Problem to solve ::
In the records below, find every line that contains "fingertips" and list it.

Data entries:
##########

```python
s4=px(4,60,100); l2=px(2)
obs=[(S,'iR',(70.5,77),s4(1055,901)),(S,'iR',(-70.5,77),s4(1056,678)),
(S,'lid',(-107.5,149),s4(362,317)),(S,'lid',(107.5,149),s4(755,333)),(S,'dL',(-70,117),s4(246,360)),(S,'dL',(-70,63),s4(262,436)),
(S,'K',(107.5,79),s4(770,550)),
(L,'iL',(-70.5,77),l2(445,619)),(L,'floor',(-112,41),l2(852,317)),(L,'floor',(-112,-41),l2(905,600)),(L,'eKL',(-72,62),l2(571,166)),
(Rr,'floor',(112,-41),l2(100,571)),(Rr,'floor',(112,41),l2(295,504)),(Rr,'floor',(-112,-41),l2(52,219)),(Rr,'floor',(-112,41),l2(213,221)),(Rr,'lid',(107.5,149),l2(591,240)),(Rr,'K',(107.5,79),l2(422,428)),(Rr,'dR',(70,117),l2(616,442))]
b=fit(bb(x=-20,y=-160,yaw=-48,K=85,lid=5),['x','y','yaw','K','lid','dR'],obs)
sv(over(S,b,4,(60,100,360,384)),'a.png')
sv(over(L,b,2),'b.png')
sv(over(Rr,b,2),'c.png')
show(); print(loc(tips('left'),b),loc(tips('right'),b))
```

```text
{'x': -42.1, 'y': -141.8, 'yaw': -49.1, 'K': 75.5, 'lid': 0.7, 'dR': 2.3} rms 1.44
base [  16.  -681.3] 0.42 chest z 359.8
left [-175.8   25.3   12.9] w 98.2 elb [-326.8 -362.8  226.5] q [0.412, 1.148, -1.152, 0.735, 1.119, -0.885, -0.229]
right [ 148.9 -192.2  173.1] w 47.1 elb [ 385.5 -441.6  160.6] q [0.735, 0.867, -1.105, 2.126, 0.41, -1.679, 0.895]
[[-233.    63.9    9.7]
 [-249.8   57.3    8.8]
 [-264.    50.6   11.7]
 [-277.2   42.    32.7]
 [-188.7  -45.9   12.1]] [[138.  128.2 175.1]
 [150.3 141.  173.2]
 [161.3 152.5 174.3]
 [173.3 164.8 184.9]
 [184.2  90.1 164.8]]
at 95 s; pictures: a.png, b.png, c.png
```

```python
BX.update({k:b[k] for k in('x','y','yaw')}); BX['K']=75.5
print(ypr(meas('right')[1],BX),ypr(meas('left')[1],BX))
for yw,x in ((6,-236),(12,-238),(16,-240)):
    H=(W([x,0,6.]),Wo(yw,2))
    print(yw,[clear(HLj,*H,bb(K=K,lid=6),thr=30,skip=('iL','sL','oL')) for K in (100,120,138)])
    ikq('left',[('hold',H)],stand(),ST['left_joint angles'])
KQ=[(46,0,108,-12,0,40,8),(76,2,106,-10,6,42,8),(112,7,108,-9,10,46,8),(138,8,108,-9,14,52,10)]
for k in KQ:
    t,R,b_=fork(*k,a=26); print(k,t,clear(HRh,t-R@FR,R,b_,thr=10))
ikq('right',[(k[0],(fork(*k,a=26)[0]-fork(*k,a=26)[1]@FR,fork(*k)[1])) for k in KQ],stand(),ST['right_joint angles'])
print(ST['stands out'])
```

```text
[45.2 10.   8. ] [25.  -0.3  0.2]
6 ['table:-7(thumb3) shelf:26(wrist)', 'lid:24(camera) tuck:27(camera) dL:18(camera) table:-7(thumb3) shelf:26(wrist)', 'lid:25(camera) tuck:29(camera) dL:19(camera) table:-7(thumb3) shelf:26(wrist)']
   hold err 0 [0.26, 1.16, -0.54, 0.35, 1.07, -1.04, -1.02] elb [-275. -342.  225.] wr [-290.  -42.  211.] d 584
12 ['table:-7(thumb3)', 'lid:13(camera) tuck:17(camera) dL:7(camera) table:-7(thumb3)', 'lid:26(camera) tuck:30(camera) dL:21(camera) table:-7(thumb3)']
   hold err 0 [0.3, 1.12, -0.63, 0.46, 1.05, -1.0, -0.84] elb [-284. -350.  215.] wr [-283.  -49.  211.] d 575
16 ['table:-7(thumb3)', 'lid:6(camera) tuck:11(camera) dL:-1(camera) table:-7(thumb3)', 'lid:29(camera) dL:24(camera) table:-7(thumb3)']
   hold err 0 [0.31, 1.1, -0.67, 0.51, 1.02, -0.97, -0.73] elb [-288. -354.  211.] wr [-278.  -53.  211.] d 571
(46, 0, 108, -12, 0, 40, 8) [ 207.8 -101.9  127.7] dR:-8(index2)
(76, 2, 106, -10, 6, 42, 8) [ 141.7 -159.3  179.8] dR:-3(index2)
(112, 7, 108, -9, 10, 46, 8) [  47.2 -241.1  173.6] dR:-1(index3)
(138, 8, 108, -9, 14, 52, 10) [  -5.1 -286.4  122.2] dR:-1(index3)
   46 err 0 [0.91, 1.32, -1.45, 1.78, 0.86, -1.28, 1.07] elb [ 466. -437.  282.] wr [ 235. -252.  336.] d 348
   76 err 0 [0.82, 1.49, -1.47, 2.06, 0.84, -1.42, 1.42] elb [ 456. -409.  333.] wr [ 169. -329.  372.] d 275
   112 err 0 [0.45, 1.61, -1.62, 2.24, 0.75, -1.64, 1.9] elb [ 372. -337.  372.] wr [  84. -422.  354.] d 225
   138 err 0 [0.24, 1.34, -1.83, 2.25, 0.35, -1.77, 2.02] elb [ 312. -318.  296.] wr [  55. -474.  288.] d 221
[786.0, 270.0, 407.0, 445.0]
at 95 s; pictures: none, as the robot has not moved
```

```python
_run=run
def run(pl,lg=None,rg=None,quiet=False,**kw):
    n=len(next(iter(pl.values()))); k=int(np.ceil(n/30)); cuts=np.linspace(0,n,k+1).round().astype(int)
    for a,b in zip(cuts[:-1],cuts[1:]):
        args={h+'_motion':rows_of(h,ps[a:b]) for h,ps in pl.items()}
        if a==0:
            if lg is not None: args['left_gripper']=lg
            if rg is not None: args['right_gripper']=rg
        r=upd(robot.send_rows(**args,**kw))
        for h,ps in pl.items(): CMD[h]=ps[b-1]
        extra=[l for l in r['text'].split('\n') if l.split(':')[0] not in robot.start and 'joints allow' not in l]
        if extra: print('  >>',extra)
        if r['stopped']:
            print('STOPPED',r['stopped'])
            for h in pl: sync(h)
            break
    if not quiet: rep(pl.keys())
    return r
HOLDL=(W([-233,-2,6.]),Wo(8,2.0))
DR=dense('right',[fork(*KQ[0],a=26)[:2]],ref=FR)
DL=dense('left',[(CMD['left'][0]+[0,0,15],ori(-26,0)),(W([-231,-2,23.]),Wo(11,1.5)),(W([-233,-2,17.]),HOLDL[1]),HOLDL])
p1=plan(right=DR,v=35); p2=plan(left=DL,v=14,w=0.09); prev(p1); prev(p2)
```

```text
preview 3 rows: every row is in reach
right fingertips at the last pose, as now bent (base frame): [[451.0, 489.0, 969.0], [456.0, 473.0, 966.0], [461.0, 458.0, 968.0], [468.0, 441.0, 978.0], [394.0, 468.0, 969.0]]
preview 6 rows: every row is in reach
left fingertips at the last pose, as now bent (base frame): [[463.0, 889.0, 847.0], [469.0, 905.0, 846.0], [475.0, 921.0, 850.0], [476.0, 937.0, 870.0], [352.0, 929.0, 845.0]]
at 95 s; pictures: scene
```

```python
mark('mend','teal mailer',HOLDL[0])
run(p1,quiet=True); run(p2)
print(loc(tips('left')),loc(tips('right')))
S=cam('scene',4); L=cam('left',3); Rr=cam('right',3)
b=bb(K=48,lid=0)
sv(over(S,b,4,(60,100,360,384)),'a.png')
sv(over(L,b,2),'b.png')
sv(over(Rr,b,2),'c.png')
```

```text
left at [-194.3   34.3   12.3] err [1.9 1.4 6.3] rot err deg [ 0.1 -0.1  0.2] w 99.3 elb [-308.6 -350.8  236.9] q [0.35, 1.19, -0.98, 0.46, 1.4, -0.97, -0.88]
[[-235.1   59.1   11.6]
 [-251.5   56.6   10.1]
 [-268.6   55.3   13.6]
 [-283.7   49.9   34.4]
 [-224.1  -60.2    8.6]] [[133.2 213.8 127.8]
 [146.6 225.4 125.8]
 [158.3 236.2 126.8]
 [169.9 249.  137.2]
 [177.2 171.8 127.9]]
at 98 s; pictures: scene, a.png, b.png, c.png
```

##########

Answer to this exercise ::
right fingertips at the last pose, as now bent (base frame): [[451.0, 489.0, 969.0], [456.0, 473.0, 966.0], [461.0, 458.0, 968.0], [468.0, 441.0, 978.0], [394.0, 468.0, 969.0]]
left fingertips at the last pose, as now bent (base frame): [[463.0, 889.0, 847.0], [469.0, 905.0, 846.0], [475.0, 921.0, 850.0], [476.0, 937.0, 870.0], [352.0, 929.0, 845.0]]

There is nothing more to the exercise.